Colonel Cyril Banks MBE (12 August 1901 – 23 October 1969) was a British engineer, company director, and politician. He was a Conservative Party representative, but his friendship with President Nasser and Egypt led him to sacrifice his career over the invasion of Suez.


Early career

Banks was born in Sheffield, to a lower middle-class family. He was sent to a council school,[1] and then became an apprentice in mechanical engineering for five years. In 1922 he went to the University of Sheffield to study, and became an Associate in Mechanical Engineering. Banks was then employed by the Standard Motor Company for three years.[2]

From 1926 Banks went to India where he worked as Chief Engineer of Madras Tramways.[1] He returned to Britain in 1929 to work for Guy Motors Ltd., and the next year married Gladys Drackley; they had no children. He moved in 1930 to be transport adviser to the Goodyear Tyre and Rubber Company; Banks was an Associate of the Institute of Transport.[2]

Wartime civil service

In 1935 Banks set up Banks Equipment Ltd, an engineering company, of which he became Managing Director. The outbreak of the Second World War led him to volunteer for duty in the wartime Civil service, and he was drafted in to be Transport Officer for the North-Eastern Division of the Ministry of Food. From 1940 he was Emergency Feeding Officer and Assistant Director of the Wartime Meals Division of the Ministry, and he was awarded the MBE for his work in the role.[2]

War Office

Banks received a promotion in 1943 to the War Office Civil Affairs Branch where he was Chief Supply Officer for the Chief of Staff, Supreme Allied Command ('COSSAC'). He was commissioned on the British Army General List in 1943 and soon became a Lieutenant-Colonel. He was soon promoted again to the rank of Colonel and the responsibility for supply to Supreme Headquarters Allied Expeditionary Force (SHAEF). Banks was making the arrangements to supply the allied armies after the Battle of Normandy.[2]

Pudsey politics

After the war, Banks settled in Otley, to the north of Leeds. He was elected to West Riding of Yorkshire County Council from Otley in 1946.[3] He stood down in 1949 on being selected as Conservative Party candidate for Pudsey, a newly created constituency based on Pudsey and Otley which was expected to be closely-fought.[2] The constituency had lost the Conservative-voting Otley to Ripon, and with it went the sitting Member Malcolm Stoddart-Scott.

1950 election

Banks was rated as a moderate candidate who could appeal to moderates in other parties,[4] but on the eve of poll The Times still felt that the Labour Party candidate had the best chance of winning.[5] However, on election day Banks managed to win with a majority of 64. This was the fourth smallest majority of the election.[6]

Food supplies

He made his maiden speech in May, in a debate on the far east and Asia; he concentrated on availability of food and speculated that if the calorie scale was lifted then the people there would be the finest defence against Communism.[7] He came back to the issue two days later in respect of the British people.[8] In November 1950, Banks was one of the Members picked to introduce a Private Member's Bill, and presented a Bill to improve the packaging and handling of food;[9] he was not high enough up the list for his Bill to get passed.
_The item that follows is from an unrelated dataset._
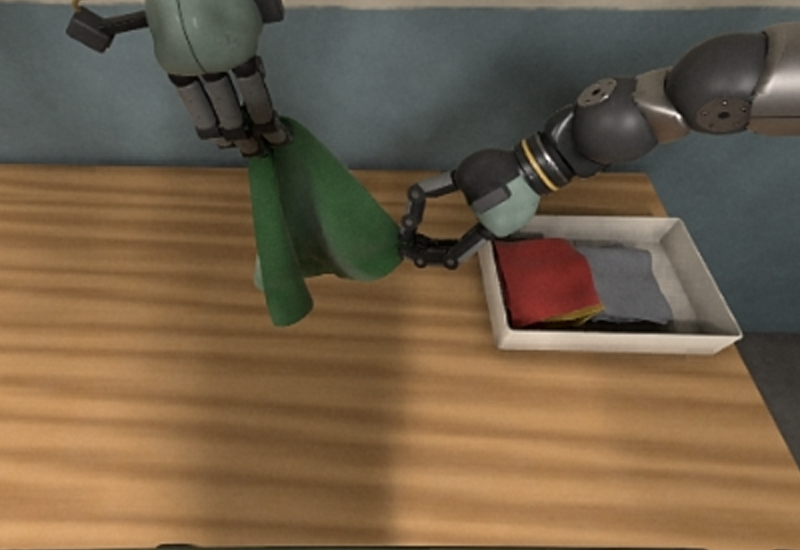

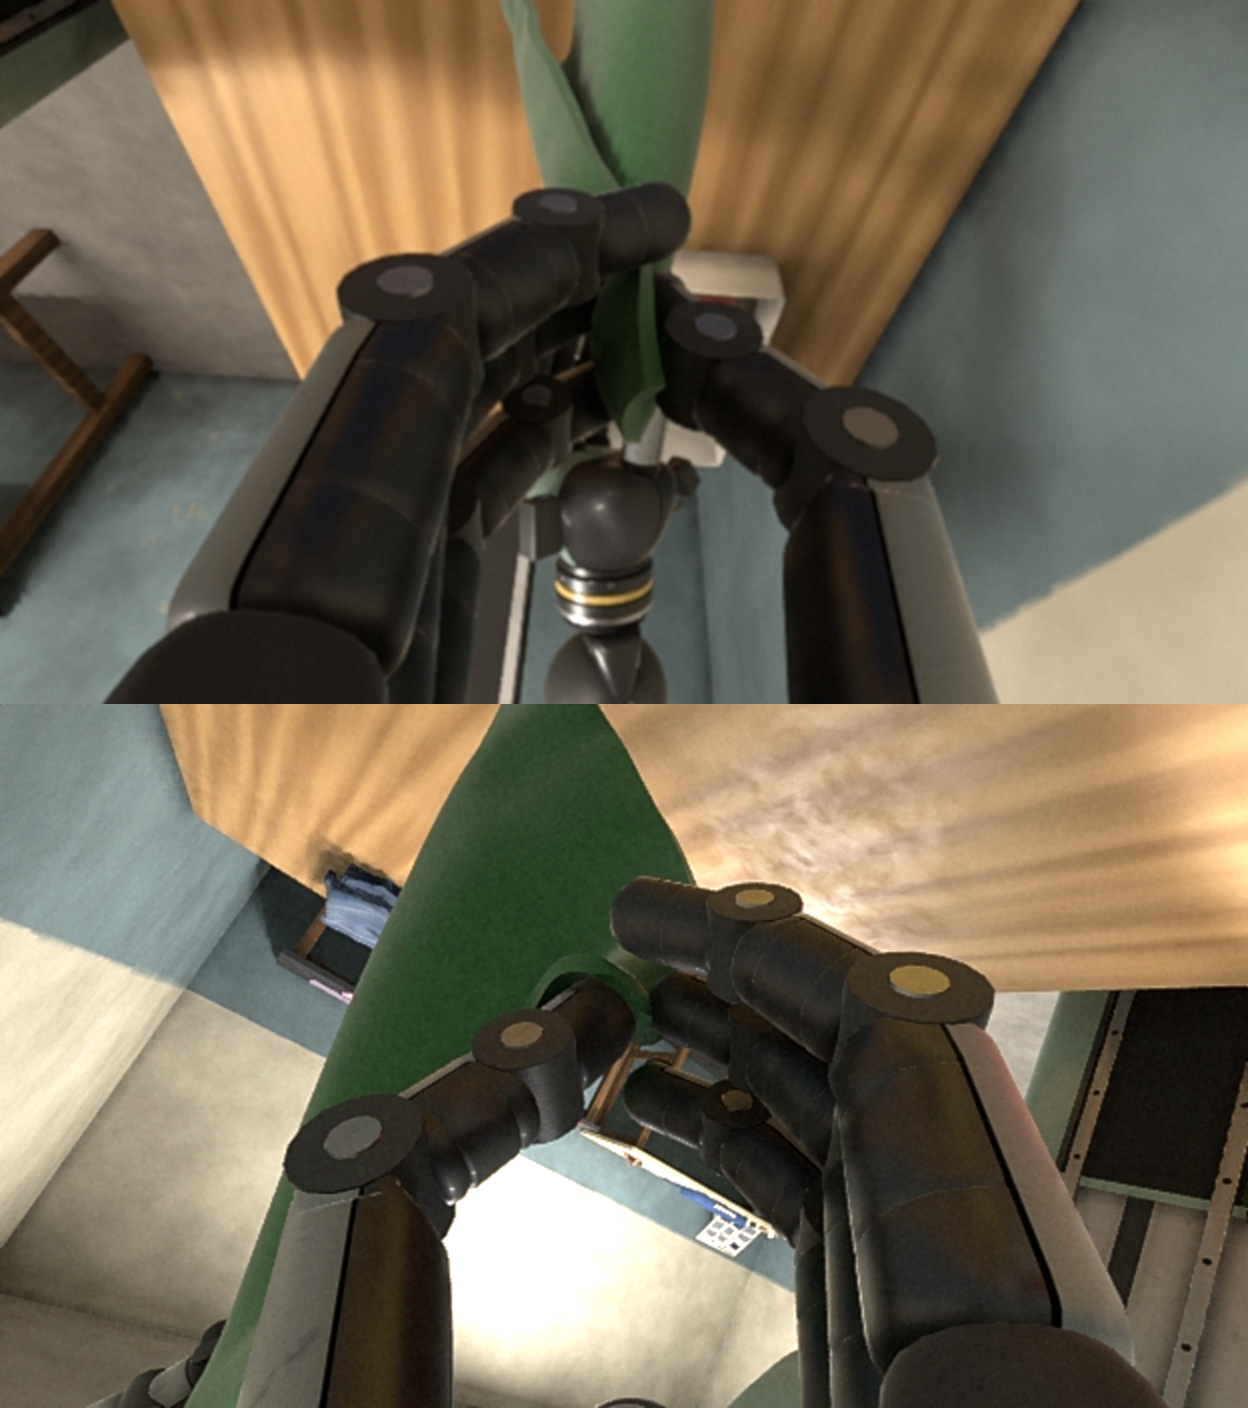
Banks led an attack on government restrictions on the Nickel industry in July 1951, moving to annul an order which prohibited the manufacture of goods of more than 8% Nickel.[10] At the general election in October 1951, Banks fought for re-election with the benefit of incumbency and of the Liberal Party's decision not to field a candidate; he was re-elected with his majority increased to 3,356.[11]

Egyptian contacts

Minister of Transport and Civil Aviation Alan Lennox-Boyd appointed Banks as his joint Parliamentary Private Secretary in November 1952,[12] but the appointment lasted only until September 1953.[13] He was less active in the Parliament, because he was building up contacts with the government of Egypt: in September 1954 he was invited to join the Egyptian Government production council as an adviser.[14 ]


In July 1954, Banks had made a speech in a debate on Egypt which made his position plain. He declared it would be wrong to judge Colonel Nasser as an individual merely because he had called for British troops to be withdrawn from the Suez Canal Zone, and called for help to the Egyptian government to irrigate land and feed the starving people.[15]
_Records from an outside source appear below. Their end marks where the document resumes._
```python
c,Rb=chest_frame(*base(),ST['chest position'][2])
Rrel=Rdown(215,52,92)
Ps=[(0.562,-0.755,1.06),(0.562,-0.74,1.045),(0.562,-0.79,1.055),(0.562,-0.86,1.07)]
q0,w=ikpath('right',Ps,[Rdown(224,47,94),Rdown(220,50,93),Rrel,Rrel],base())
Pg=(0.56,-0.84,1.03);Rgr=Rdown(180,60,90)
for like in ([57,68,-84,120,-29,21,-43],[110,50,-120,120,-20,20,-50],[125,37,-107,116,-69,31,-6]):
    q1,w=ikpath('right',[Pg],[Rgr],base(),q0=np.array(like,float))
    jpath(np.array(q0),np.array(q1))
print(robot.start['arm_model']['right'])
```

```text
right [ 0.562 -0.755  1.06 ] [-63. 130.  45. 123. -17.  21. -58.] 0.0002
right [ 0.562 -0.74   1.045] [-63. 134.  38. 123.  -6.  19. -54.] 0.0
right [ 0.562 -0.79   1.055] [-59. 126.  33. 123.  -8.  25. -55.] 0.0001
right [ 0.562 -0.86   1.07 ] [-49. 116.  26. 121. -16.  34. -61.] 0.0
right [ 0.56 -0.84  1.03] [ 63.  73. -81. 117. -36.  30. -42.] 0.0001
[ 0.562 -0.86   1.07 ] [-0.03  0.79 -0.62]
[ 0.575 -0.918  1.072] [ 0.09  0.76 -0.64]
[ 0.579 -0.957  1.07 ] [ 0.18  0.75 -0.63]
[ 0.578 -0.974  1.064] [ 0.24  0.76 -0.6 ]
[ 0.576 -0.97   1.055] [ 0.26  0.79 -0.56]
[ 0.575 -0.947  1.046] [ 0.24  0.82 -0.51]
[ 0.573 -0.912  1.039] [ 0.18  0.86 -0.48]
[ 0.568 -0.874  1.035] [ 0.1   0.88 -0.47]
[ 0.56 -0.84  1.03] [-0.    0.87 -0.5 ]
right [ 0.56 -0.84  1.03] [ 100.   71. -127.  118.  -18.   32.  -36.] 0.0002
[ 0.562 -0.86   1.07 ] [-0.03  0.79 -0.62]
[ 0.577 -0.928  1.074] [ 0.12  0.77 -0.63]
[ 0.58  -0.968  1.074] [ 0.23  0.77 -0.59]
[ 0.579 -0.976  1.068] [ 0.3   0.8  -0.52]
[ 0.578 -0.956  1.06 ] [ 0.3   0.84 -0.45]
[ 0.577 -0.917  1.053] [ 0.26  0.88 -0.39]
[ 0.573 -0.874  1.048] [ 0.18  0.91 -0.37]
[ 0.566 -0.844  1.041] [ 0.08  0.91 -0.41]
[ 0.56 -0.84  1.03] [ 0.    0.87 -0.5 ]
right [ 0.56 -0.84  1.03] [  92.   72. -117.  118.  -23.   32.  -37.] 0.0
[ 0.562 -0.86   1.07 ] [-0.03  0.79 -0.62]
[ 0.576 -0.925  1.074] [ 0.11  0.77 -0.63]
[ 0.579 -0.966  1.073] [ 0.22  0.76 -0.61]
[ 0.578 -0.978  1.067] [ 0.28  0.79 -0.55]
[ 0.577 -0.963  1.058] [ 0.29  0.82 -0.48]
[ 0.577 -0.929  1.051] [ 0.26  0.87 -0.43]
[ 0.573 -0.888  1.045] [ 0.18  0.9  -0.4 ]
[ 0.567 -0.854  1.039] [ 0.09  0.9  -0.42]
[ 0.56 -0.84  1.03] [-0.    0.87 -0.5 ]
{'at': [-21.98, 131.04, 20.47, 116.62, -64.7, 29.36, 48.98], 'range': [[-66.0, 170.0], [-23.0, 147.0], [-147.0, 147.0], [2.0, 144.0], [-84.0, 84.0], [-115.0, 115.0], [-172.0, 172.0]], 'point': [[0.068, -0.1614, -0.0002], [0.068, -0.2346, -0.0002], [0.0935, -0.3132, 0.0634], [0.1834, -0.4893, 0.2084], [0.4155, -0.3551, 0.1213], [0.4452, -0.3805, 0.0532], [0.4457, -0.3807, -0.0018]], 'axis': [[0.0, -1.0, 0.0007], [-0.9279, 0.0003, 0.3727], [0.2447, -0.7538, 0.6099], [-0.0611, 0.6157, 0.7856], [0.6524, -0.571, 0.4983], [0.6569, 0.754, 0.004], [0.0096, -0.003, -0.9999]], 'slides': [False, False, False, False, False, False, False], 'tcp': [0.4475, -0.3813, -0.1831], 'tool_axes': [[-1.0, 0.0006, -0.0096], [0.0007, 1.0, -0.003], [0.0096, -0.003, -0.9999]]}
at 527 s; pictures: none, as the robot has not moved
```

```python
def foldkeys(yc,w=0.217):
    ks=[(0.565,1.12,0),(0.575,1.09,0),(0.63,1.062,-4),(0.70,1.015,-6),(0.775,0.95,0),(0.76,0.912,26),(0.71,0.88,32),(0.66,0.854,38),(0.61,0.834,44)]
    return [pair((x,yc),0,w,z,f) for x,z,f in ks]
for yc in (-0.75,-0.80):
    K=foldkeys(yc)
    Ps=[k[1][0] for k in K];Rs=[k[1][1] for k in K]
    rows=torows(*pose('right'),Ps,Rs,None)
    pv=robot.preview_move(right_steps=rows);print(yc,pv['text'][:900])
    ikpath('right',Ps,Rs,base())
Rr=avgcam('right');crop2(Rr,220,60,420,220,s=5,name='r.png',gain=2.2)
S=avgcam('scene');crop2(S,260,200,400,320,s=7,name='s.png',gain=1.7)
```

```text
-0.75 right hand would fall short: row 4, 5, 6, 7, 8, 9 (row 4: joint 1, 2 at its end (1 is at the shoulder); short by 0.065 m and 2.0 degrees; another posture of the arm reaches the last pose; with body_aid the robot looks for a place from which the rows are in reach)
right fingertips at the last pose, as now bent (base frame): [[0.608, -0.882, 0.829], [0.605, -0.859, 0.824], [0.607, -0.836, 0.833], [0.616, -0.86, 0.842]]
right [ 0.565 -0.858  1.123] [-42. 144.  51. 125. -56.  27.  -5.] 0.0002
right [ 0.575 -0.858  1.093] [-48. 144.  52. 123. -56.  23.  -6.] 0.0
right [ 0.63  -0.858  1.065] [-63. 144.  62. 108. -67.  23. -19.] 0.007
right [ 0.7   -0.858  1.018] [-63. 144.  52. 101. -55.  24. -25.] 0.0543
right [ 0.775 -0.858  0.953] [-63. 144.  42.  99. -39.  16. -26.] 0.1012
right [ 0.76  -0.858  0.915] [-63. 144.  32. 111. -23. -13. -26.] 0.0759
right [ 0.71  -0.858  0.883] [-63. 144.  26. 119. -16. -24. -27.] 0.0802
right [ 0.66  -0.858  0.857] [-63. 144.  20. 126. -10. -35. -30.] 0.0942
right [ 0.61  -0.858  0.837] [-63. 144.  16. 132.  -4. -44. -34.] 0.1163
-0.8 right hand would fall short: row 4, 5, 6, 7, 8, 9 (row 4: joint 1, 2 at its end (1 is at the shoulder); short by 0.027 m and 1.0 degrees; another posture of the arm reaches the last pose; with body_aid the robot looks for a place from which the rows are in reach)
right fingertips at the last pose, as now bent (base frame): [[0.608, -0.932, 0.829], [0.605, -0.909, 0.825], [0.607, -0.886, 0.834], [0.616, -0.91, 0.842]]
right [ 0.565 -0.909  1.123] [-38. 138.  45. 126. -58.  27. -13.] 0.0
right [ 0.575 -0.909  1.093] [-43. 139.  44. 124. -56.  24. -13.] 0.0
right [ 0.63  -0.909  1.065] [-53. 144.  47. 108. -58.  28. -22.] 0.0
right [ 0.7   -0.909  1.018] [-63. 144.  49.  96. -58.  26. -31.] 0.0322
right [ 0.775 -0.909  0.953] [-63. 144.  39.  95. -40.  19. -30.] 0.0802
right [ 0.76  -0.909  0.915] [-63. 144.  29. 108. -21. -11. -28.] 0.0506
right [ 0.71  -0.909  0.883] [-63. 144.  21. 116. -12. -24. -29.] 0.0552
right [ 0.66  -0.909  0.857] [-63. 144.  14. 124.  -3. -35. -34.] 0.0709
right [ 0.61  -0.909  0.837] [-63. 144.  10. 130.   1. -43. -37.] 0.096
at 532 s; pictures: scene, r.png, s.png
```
After again increasing his majority in the 1955 general election, Banks continued to campaign for better relations with Egypt. He spoke in December 1955, threatening that the Middle East would turn to the Soviet Union for help if they got none from the west. He also urged that Palestinian refugees be settled where they were then living because it was impossible to resettle them all in Israel.[16] At the same time, Banks was making an unofficial attempt to try to start talks between Israel and Egypt.[17]


Resignation of the whip

Nasser's nationalisation of the canal, and Anthony Eden's strong response, placed Banks in a difficult position and he deplored the vacillation in policy, while agreeing in principle with Eden that the canal should be an international waterway.[18] When Eden sent British troops to occupy the canal, Banks was appalled and on 8 November he announced to his constituents that he had renounced the Government Whip to sit as an Independent.[17]
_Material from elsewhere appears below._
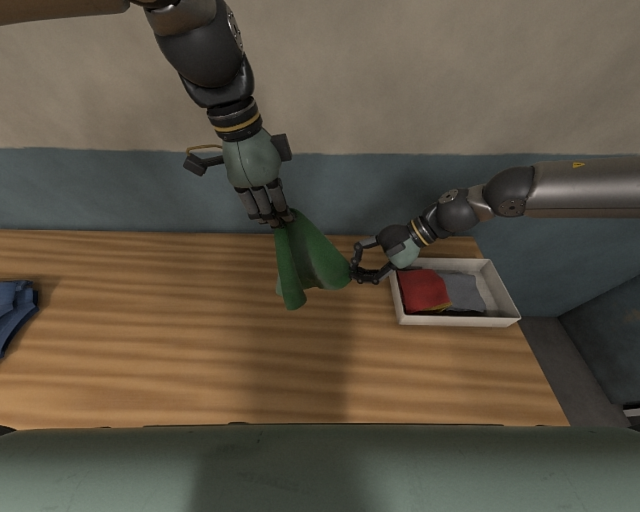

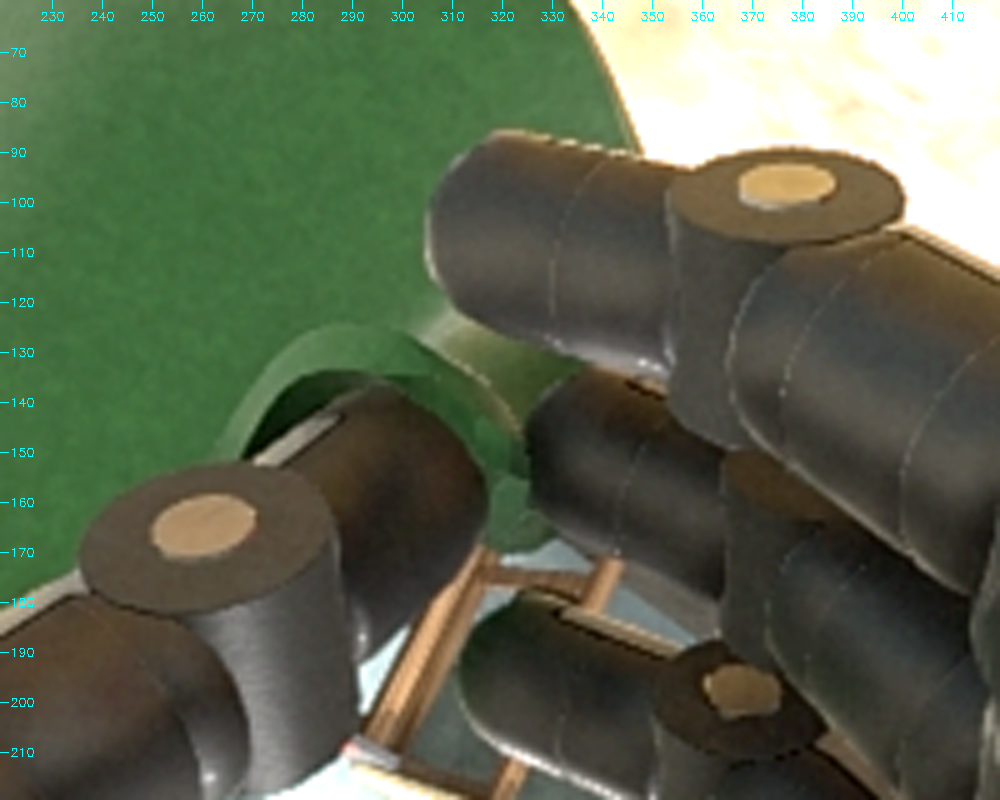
Banks' stance was not approved by his local association. On 15 November the executive of Pudsey Conservative Association passed a resolution pledging support for the Prime Minister and appointed a committee to select a new candidate for the next election. Banks made it clear that he would continue to represent the constituency without the support of the association.[19]

Egyptian contacts

Banks was called on by the War Office to help when the Egyptians abducted Anthony Moorhouse from Port Said during a time when Banks was in Egypt;[20] Banks was able to ask Nasser about the officer's fate.[21] In February 1957 Banks went again to Cairo, trying to intervene on behalf of a Briton employed by the Prudential Insurance Company who was on trial for espionage.[22] Banks was optimistic after these visits that the relationship between Britain and Egypt could be improved.[2]

Sacrifice of career

However, Banks knew that the chances of an independent candidate were minimal, and that despite the withdrawal from Suez in 1957 he could not hope to re-establish his career in the Conservative Party. In November 1957 he explained that he had sacrificed his political career in an attempt to promote understanding in the Middle East, and would stand down at the next election. He refused to be ashamed by being a friend of President Nasser, whom he declared wanted friendship with the west.[23] After a visit to Egypt the following month, Banks complained at the propaganda being broadcast to Egypt by a station called "The Voice of Truth" set up in Cyprus, which accused Egyptian ministers of homosexuality and venality.[24]

In December 1958, Banks was again granted the Conservative Party whip.[25] He continued to visit Egypt, personally intervening on behalf of individual Britons imprisoned there, and after he ceased to be a Member of Parliament he visited in order to confirm that Egypt was not preparing for war against Israel.[26]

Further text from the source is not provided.